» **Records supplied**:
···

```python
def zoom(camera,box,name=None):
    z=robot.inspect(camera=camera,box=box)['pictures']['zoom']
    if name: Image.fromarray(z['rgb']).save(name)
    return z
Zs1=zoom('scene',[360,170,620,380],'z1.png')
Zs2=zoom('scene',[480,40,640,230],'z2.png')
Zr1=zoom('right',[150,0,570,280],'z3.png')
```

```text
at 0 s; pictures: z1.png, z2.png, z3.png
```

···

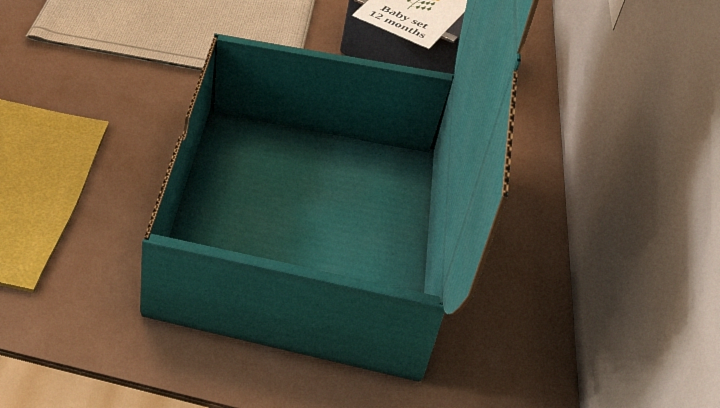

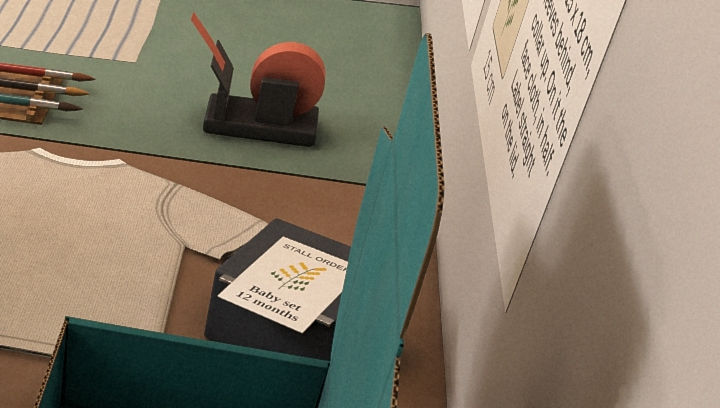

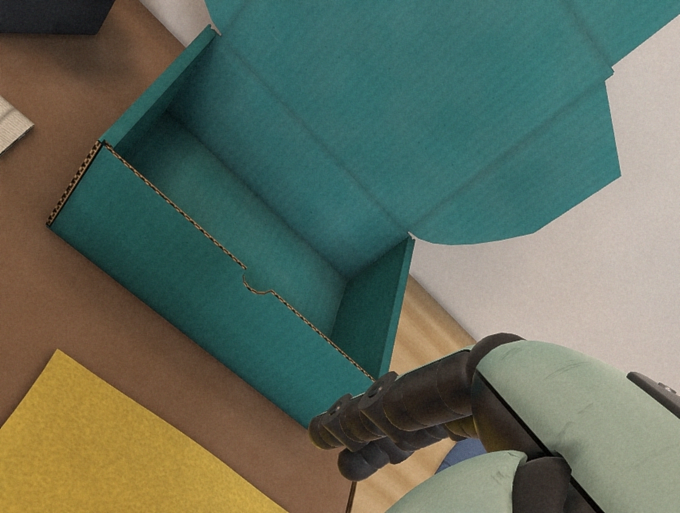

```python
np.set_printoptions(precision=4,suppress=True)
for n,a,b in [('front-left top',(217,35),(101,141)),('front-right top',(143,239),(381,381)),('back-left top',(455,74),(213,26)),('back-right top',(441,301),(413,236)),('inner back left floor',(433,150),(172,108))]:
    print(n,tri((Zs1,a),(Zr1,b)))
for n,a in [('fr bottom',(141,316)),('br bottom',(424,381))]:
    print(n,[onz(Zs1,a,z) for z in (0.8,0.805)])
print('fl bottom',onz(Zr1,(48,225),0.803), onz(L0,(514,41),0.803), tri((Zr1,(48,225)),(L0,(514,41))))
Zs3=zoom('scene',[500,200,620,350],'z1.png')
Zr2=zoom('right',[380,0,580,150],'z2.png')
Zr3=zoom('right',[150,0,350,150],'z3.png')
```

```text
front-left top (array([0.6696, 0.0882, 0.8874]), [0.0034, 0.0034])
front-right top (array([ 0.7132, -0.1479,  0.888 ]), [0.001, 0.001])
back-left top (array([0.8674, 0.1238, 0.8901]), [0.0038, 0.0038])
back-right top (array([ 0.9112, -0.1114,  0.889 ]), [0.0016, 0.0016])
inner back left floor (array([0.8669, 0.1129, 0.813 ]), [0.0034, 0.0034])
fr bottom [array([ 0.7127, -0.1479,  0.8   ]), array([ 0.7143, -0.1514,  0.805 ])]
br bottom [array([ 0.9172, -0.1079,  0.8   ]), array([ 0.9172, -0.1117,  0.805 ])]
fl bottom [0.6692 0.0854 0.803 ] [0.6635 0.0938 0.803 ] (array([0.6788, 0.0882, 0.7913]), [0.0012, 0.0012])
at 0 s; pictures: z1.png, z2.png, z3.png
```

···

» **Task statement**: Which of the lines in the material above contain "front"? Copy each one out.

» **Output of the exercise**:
for n,a,b in [('front-left top',(217,35),(101,141)),('front-right top',(143,239),(381,381)),('back-left top',(455,74),(213,26)),('back-right top',(441,301),(413,236)),('inner back left floor',(433,150),(172,108))]:
front-left top (array([0.6696, 0.0882, 0.8874]), [0.0034, 0.0034])
front-right top (array([ 0.7132, -0.1479,  0.888 ]), [0.001, 0.001])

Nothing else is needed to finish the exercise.